When I first met Paul, he was living mostly in his car. He'd get housesitting gigs now and then, but if you absolutely, positively had to find Paul, you'd look for his '78 Datsun. Kerry and I were staying in a tent at the time, so I guess it all seemed pretty normal. Robin was three months old, the temperature was around zero, and Paul was looking for his next adventure. We were building a log home, and that seemed like fun to Paul, so we went to work.
The previous summer, before Robin was born, Kerry and I had decided that a house you could drive to was in order. A buddy had a bulldozer that needed work, so I fixed it and he let me use it for site preparation as payment. We finished the concrete work before freeze-up, when Kerry was six months along. Paul had been working as a wilderness firefighter, but was looking for something different. Since I had a foundation, a pile of logs, and a saw, I had something to offer.

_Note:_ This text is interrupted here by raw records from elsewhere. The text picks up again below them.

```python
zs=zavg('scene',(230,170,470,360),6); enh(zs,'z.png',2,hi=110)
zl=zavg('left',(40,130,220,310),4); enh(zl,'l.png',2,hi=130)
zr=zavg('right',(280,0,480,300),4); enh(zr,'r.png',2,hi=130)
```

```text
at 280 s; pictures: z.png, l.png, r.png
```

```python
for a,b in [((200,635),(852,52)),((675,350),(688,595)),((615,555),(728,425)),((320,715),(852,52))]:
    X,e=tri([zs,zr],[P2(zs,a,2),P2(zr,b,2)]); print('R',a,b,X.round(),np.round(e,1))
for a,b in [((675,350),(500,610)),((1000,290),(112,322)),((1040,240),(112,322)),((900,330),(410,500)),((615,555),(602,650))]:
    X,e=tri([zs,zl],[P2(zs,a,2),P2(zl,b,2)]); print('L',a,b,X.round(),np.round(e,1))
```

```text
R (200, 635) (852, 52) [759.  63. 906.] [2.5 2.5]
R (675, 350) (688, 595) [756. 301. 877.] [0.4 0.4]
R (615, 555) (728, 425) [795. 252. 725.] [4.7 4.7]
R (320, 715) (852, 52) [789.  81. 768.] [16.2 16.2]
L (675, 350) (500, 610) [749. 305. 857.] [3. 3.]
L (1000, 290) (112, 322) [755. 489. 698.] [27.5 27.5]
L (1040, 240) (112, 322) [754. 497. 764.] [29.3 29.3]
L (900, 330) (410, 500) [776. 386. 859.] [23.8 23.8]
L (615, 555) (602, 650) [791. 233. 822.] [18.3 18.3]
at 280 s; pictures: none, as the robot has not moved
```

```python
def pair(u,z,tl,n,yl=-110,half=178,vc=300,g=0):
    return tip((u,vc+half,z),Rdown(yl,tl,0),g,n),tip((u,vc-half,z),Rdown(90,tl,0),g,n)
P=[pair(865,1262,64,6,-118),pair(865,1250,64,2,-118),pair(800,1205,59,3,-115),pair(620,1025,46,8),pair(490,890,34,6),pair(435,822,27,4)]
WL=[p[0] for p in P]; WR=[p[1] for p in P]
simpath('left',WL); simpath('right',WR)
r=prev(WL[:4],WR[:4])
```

It was readily apparent to Paul that I couldn't pay him, but I insisted that something good would come from all this. I told him to keep track of his hours and we'd find a way to settle up. As long as we kept him fed and gave him a place to park his car, he was cool. No problem, there was a fat spot in the driveway next to the tent where he could park.
It wasn't totally primitive; we had a wood cook stove under a little overhang and even a phone. In those days, the phone company was so aggressive that all I had to do was build a box on a stick big enough for a phone and they ran a line to it. I was so excited to finally have phone service, I ran right out and bought an answering machine. I was all the way home before it occurred to me that we still didn't have a place to plug it in. Electricity was still three years away at the time.
Paul and I read a how-to book and went to work on some 60-foot logs. Robin spent her long days in a plastic baby carrier we got at Goodwill, and Kerry peeled most of the logs herself. "Peeling" is stripping off the bark and a layer of wood by pulling a knife with handles on each end toward yourself.
We had hired a couple of strapping teenage boys to help at one point, and they could sure peel faster than Kerry - for about an hour. So Kerry would nurse Robin, peel, make meals, peel, sing to Robin, peel. At least I think she was singing. I saw her lips move as she rocked the kid, but the screaming chain saws drowned her out.
The neighbors, about a quarter of a mile away, had guinea fowl, those short, spotted birds that are in a constant state of alarm. One day when we were taking a break, Paul got tired of the birds' racket. So he started his saw and just let it idle during break so we didn't have to listen to the panic.
Paul became increasingly interested in our "mainstream" life. I often had an income, we were married, had a baby, were building a house. One day when Kerry was cutting my hair, Paul got in line. He went from ponytail to downright respectable.
The way I ended up paying for the summer's invaluable labor was by giving Paul half of my cabinetmaking business. He worked as hard as I did, and we built a strong friendship over that next winter. We were old enough to be called adults, but young enough to not have any regrets, no axes to grind. We spent long hours at the shop that winter solving the world's problems, and our own.
By springtime, Paul figured he'd outgrown his car. I introduced him to a terrific friend I had known growing up. They were married a couple of months later in the cavernous log house we had built and not furnished. I helped Paul build his family a house in the same woods. Later, Paul built a place for Kerry's folks just down the road. Over the next few years our business evolved over quite a course. So did our friendship as kids came along and grew up next door to each other.
A couple of years into living in the big house I wanted a better heating arrangement than two really small and inefficient wood stoves. Kerry was feeding the stoves every couple of hours all day and we couldn't keep the house above freezing at night. I landed an old piece of pipe three feet across and seven feet long that was easily converted into an appropriately sized wood stove.
It weighed about a ton. I was not going to have an easy time getting it into the basement and hooked up, but it never came to that. When Kerry and I were away for a couple of weeks and got back to minus 40 degrees F., we found that Paul had rounded up a crew, installed the stove, and had made the house nice and comfy. It was the first time we had not come home to a frozen house after a winter trip.
When Kerry, the girls, and I left Alaska, Paul's family took over the big log house. It only seemed fitting. Now they've moved to California and I think a dentist from Anchorage bought the place. We call each other often, but on the regular indoor kind of phone. I haven't seen Paul and those guys for, I guess, five years. But the whole deal is such a big part of me still. I am fortunate to know a man I can trust.